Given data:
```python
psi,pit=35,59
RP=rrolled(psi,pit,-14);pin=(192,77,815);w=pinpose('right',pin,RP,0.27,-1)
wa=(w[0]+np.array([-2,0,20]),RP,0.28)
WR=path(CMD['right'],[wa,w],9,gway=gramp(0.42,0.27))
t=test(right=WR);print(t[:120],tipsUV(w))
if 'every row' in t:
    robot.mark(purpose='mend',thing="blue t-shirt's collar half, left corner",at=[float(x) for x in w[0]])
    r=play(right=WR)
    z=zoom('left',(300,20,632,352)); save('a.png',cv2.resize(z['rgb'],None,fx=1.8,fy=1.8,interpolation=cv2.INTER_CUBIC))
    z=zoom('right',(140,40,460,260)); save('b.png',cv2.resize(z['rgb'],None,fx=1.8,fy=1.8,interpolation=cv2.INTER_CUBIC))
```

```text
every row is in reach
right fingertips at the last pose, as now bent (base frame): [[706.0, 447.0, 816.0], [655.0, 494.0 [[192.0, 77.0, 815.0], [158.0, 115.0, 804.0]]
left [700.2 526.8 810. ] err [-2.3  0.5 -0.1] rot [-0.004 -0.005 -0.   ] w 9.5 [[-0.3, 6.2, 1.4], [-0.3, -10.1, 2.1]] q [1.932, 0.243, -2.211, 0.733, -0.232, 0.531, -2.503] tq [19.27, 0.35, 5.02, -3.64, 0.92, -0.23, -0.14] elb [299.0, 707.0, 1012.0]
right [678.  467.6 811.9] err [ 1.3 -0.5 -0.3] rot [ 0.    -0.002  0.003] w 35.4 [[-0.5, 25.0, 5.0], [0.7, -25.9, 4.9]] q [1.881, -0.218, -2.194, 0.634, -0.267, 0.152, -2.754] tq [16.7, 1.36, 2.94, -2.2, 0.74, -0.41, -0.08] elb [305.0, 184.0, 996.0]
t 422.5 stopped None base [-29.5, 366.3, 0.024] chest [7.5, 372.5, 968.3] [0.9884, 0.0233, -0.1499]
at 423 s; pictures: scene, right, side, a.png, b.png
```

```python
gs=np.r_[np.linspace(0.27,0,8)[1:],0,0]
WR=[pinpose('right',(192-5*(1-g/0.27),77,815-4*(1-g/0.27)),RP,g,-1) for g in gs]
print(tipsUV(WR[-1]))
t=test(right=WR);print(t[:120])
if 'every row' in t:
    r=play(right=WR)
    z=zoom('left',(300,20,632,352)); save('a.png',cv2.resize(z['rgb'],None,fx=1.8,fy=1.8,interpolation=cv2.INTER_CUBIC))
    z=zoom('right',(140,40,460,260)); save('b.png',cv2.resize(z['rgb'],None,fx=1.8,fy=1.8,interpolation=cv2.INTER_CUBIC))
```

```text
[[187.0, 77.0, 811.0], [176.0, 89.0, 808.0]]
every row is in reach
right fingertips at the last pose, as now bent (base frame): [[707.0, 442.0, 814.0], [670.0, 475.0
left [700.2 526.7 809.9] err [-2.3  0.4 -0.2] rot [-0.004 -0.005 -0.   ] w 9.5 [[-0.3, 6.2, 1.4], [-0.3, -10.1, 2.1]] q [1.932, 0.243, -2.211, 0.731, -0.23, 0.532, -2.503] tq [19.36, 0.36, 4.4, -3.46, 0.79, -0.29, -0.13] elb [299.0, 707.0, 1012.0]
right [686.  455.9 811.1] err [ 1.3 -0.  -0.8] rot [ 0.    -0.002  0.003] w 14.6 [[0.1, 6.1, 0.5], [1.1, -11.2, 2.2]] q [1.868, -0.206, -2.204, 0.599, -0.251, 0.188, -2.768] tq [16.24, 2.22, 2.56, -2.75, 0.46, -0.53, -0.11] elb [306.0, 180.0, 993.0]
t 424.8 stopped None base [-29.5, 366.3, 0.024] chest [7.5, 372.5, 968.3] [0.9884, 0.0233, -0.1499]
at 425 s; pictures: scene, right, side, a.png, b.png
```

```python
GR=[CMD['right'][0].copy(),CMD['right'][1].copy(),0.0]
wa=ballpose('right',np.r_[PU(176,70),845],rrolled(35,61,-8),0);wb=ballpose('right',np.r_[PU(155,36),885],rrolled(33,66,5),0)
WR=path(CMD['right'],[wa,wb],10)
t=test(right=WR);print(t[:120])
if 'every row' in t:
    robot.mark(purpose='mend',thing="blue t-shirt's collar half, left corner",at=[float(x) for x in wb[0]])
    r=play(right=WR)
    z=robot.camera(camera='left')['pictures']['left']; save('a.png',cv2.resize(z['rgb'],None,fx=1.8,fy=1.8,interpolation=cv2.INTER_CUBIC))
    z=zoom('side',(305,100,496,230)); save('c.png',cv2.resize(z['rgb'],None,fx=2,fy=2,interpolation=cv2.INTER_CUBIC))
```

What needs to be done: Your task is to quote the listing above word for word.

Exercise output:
```python
psi,pit=35,59
RP=rrolled(psi,pit,-14);pin=(192,77,815);w=pinpose('right',pin,RP,0.27,-1)
wa=(w[0]+np.array([-2,0,20]),RP,0.28)
WR=path(CMD['right'],[wa,w],9,gway=gramp(0.42,0.27))
t=test(right=WR);print(t[:120],tipsUV(w))
if 'every row' in t:
    robot.mark(purpose='mend',thing="blue t-shirt's collar half, left corner",at=[float(x) for x in w[0]])
    r=play(right=WR)
    z=zoom('left',(300,20,632,352)); save('a.png',cv2.resize(z['rgb'],None,fx=1.8,fy=1.8,interpolation=cv2.INTER_CUBIC))
    z=zoom('right',(140,40,460,260)); save('b.png',cv2.resize(z['rgb'],None,fx=1.8,fy=1.8,interpolation=cv2.INTER_CUBIC))
```

```text
every row is in reach
right fingertips at the last pose, as now bent (base frame): [[706.0, 447.0, 816.0], [655.0, 494.0 [[192.0, 77.0, 815.0], [158.0, 115.0, 804.0]]
left [700.2 526.8 810. ] err [-2.3  0.5 -0.1] rot [-0.004 -0.005 -0.   ] w 9.5 [[-0.3, 6.2, 1.4], [-0.3, -10.1, 2.1]] q [1.932, 0.243, -2.211, 0.733, -0.232, 0.531, -2.503] tq [19.27, 0.35, 5.02, -3.64, 0.92, -0.23, -0.14] elb [299.0, 707.0, 1012.0]
right [678.  467.6 811.9] err [ 1.3 -0.5 -0.3] rot [ 0.    -0.002  0.003] w 35.4 [[-0.5, 25.0, 5.0], [0.7, -25.9, 4.9]] q [1.881, -0.218, -2.194, 0.634, -0.267, 0.152, -2.754] tq [16.7, 1.36, 2.94, -2.2, 0.74, -0.41, -0.08] elb [305.0, 184.0, 996.0]
t 422.5 stopped None base [-29.5, 366.3, 0.024] chest [7.5, 372.5, 968.3] [0.9884, 0.0233, -0.1499]
at 423 s; pictures: scene, right, side, a.png, b.png
```

```python
gs=np.r_[np.linspace(0.27,0,8)[1:],0,0]
WR=[pinpose('right',(192-5*(1-g/0.27),77,815-4*(1-g/0.27)),RP,g,-1) for g in gs]
print(tipsUV(WR[-1]))
t=test(right=WR);print(t[:120])
if 'every row' in t:
    r=play(right=WR)
    z=zoom('left',(300,20,632,352)); save('a.png',cv2.resize(z['rgb'],None,fx=1.8,fy=1.8,interpolation=cv2.INTER_CUBIC))
    z=zoom('right',(140,40,460,260)); save('b.png',cv2.resize(z['rgb'],None,fx=1.8,fy=1.8,interpolation=cv2.INTER_CUBIC))
```

```text
[[187.0, 77.0, 811.0], [176.0, 89.0, 808.0]]
every row is in reach
right fingertips at the last pose, as now bent (base frame): [[707.0, 442.0, 814.0], [670.0, 475.0
left [700.2 526.7 809.9] err [-2.3  0.4 -0.2] rot [-0.004 -0.005 -0.   ] w 9.5 [[-0.3, 6.2, 1.4], [-0.3, -10.1, 2.1]] q [1.932, 0.243, -2.211, 0.731, -0.23, 0.532, -2.503] tq [19.36, 0.36, 4.4, -3.46, 0.79, -0.29, -0.13] elb [299.0, 707.0, 1012.0]
right [686.  455.9 811.1] err [ 1.3 -0.  -0.8] rot [ 0.    -0.002  0.003] w 14.6 [[0.1, 6.1, 0.5], [1.1, -11.2, 2.2]] q [1.868, -0.206, -2.204, 0.599, -0.251, 0.188, -2.768] tq [16.24, 2.22, 2.56, -2.75, 0.46, -0.53, -0.11] elb [306.0, 180.0, 993.0]
t 424.8 stopped None base [-29.5, 366.3, 0.024] chest [7.5, 372.5, 968.3] [0.9884, 0.0233, -0.1499]
at 425 s; pictures: scene, right, side, a.png, b.png
```

```python
GR=[CMD['right'][0].copy(),CMD['right'][1].copy(),0.0]
wa=ballpose('right',np.r_[PU(176,70),845],rrolled(35,61,-8),0);wb=ballpose('right',np.r_[PU(155,36),885],rrolled(33,66,5),0)
WR=path(CMD['right'],[wa,wb],10)
t=test(right=WR);print(t[:120])
if 'every row' in t:
    robot.mark(purpose='mend',thing="blue t-shirt's collar half, left corner",at=[float(x) for x in wb[0]])
    r=play(right=WR)
    z=robot.camera(camera='left')['pictures']['left']; save('a.png',cv2.resize(z['rgb'],None,fx=1.8,fy=1.8,interpolation=cv2.INTER_CUBIC))
    z=zoom('side',(305,100,496,230)); save('c.png',cv2.resize(z['rgb'],None,fx=2,fy=2,interpolation=cv2.INTER_CUBIC))
```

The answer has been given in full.